众人见了,均是不由心生感慨,这澈王殿下原本是多么一个风流桀骜的人物啊,自从娶了苏家的二女儿之后,竟变得这般温柔体贴,宜室宜家起来了,不禁暗道这世间果真是一物降一物。
而同在主桌的苏芊雅却是看得暗咬银牙,今日来成府寿宴,不仅出了丑,还要看着他们夫妻二人鹣鲽情深的模样,真是满心郁闷,无处泄。
反观同桌的苏雪雁和苏雪彤,二人亦是截然不同的表现。苏雪雁口中说看不上这等宴席,心内却无不高兴的,她虽是苏家小姐,但乃侧室出身,平常这种宴会,她是没有资格出席的,要不是娘亲在父亲面前极力争取,自己跟妹妹今日哪里能一起来呢?
像她这样年龄正当的待嫁女子,自然免不了去注意那些年轻的公子,虽说也有像成悠扬和谢允嘉这般出色的,但苏雪雁也只是一瞬的动心,接着就是遗憾了,谁让他们都不是皇亲贵胄呢?他们虽然富贵有余,但终究尊贵不足。既然苏洛宁都能嫁给一个王爷,她为什么不可以呢?难道她们母女一辈子都要低正房一头吗?
坐在她身边的苏雪彤则是一副拘谨不安的样子,甚至连头都不敢抬,苏雪雁瞥了她一眼,眸中露出嫌弃之色,自己怎么会有这样一个亲妹妹?简直太小家子气了,难怪娘亲总说她上不得台面。
不止是苏雪雁,就连其旁的众人对于这位苏家五小姐亦是心有遗憾。

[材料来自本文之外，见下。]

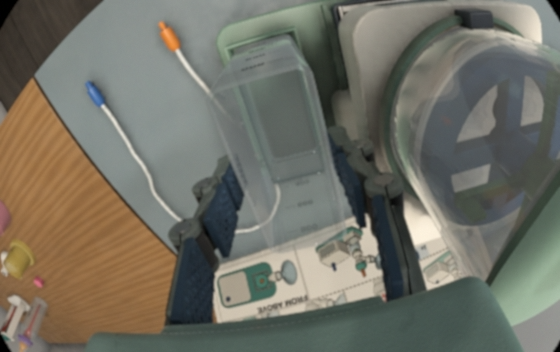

这苏家小姐个个都是大方出众的,不愧是世代富贾出身,只有这位五小姐,怎么看都是小里小气的,竟是连她那王妃姐姐身边的侍女都不如。
台上歌舞正盛,苏雪彤却心欣赏,耳边犹响彻着娘亲嘱咐自己的话:注意点规矩,别跟平时一样毛手毛脚的,平白地给你姐姐丢人。能不说话就别说话,省得让人笑话。
她不能给姐姐丢人,不能让人家笑话,心念如此,苏雪彤更加谨慎起来,只默默地吃着面前的菜,果真一声都不吭。并且如临大敌一般地僵坐在哪里,尽量放轻自己的动作,生恐做出什么不合矩的事情来。
“五小姐,你身体不舒服吗?”
身旁陡然传来的声音让苏雪彤猛地一惊,“啊?”
声音略拔高的同时,慌张的她不小心碰倒了手边的酒杯。青瓷酒杯翻在身旁之人身上,里面的酒液尽数泼在了他的衣服上,鸦青色的衣衫顿时湿了一片。

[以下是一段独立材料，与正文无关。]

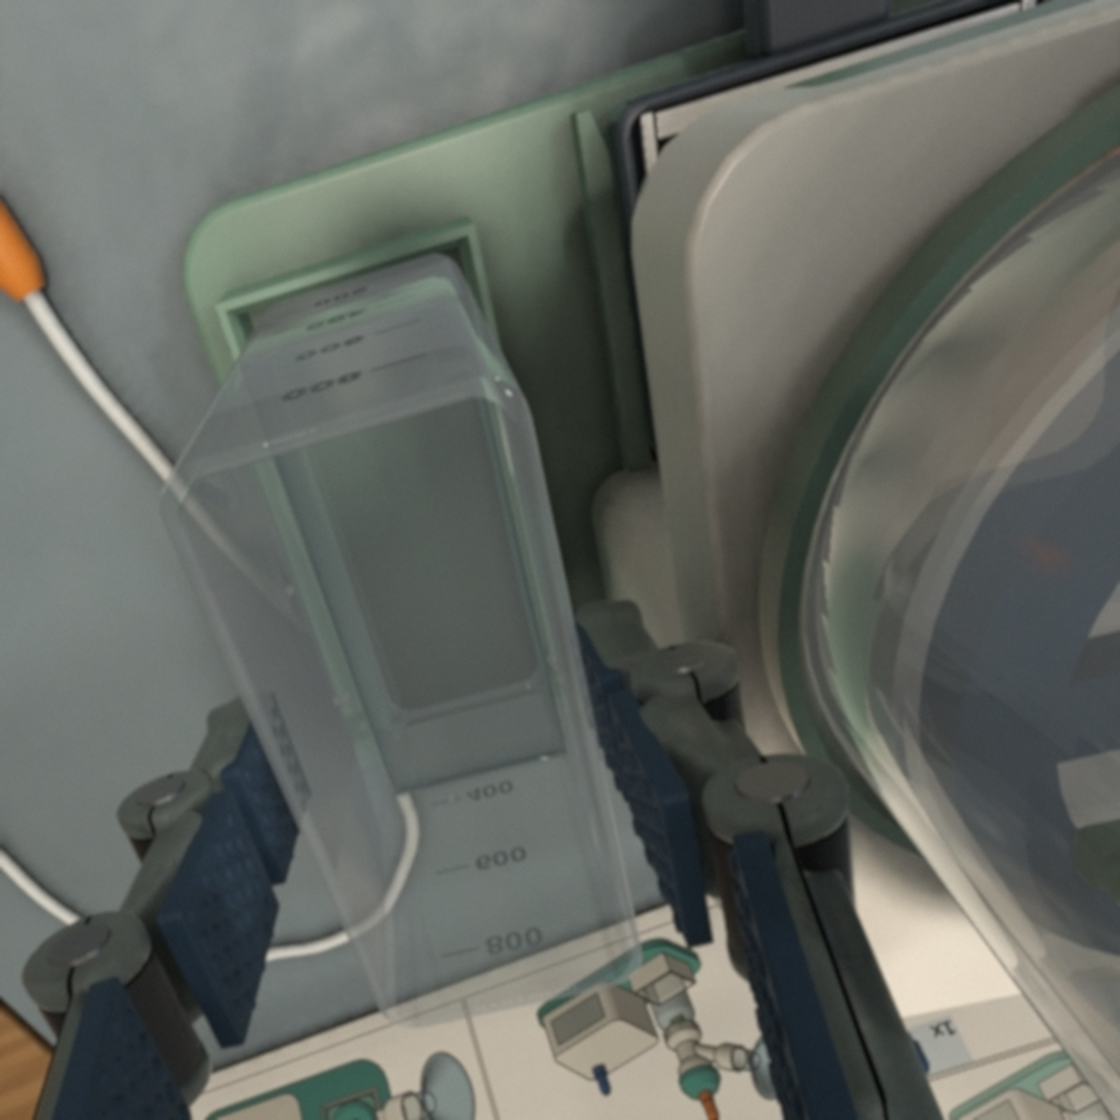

这突然的变故让正在欣赏歌舞的众人齐齐转头向这里看来,苏雪彤顿时涨红了一张脸,知道自己闯了祸,却不知接下来该怎么办,只能手足无措地站在哪里。
而坐在苏雪彤身边之人却恰好正是赵明朗,他只是见这位五小姐身体僵硬,以为她是哪里不舒服,好心问一问,却哪知她的反应竟会这么大。

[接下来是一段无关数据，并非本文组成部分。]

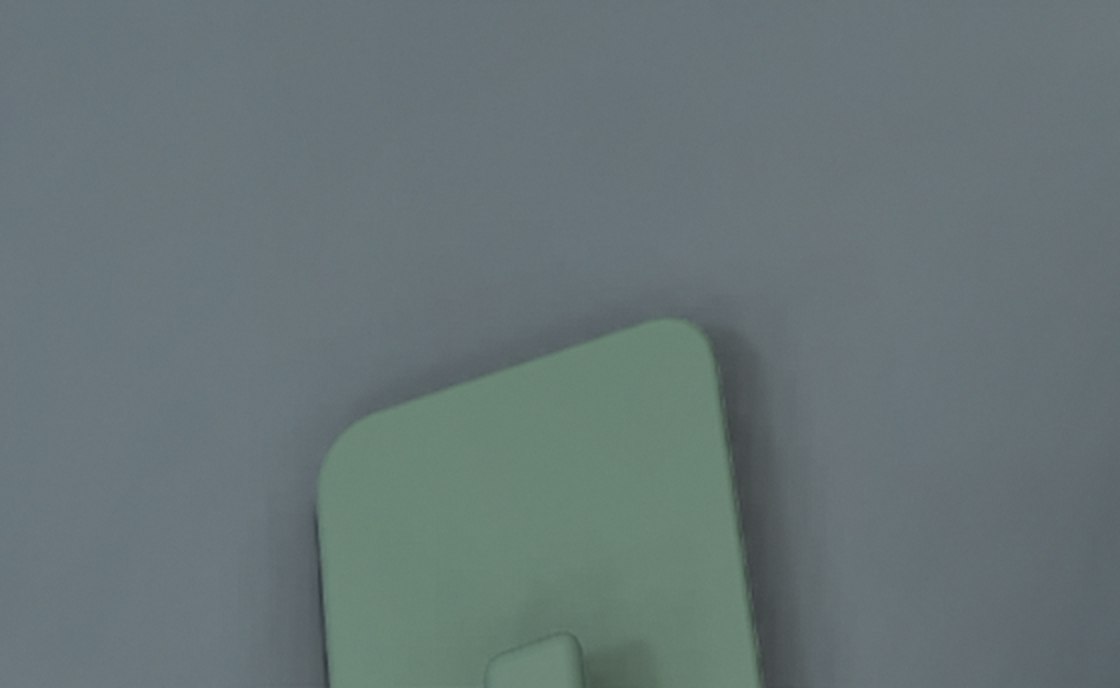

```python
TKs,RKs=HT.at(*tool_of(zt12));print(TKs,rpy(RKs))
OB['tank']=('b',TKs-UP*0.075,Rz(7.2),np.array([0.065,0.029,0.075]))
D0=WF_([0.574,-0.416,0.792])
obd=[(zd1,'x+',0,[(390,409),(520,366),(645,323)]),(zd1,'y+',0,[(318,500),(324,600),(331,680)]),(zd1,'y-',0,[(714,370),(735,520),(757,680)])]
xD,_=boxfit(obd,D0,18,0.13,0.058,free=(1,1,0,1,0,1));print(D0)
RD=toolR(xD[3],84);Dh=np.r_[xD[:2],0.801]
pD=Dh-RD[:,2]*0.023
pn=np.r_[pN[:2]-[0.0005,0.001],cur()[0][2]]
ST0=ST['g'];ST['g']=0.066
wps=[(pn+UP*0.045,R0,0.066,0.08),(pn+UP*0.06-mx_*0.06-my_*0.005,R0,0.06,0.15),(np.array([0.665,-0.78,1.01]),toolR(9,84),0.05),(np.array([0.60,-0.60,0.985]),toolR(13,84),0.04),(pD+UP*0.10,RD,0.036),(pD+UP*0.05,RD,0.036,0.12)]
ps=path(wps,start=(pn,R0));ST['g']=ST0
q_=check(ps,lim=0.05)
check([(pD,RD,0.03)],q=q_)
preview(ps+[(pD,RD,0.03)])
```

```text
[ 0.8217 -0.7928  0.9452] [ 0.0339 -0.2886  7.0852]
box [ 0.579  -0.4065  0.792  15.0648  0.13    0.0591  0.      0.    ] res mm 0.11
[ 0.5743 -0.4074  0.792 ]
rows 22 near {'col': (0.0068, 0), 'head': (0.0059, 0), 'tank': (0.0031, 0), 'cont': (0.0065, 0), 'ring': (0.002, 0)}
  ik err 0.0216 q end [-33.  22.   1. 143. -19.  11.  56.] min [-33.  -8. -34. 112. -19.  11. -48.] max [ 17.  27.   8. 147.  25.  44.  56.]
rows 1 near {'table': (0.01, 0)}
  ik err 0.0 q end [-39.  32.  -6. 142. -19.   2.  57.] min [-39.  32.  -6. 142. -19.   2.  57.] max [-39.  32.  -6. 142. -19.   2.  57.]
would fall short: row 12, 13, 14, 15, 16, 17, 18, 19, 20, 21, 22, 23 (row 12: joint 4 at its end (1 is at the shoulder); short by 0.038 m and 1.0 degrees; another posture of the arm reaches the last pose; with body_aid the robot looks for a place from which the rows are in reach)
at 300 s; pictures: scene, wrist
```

苏之牧本来就因着苏芊雅的事情憋了一肚子的气,此时再见苏雪彤闯祸,更加沉了脸色,“还不快向少将军道歉。”
傻站在那里干什么呢?
苏雪彤被自己的父亲如此一声呵斥,一双眼睛瞬间红了红,正待开口,却听得赵明朗无甚在意道:“罢了,原是我惊扰了五小姐,是我的错。”
再怎么说,这也是表嫂的妹妹,看她这样子也怪可怜的,赵明朗便是替她解了围。
苏洛宁见苏雪彤眼圈红红的,似要落下泪来,心中暗想,这要真是当着这么多人的面哭了出来,可的确是不好看,便是笑着道:“少将军可不是那么爱计较的人,彤儿快坐吧,明儿个你赔一件的给少将军就是了。”
赵明朗闻言朗声笑道:“看表嫂这话说的,不过打湿了一点,又不是什么大事儿,哪里用得着赔?这显得我也太小家子气了吧?”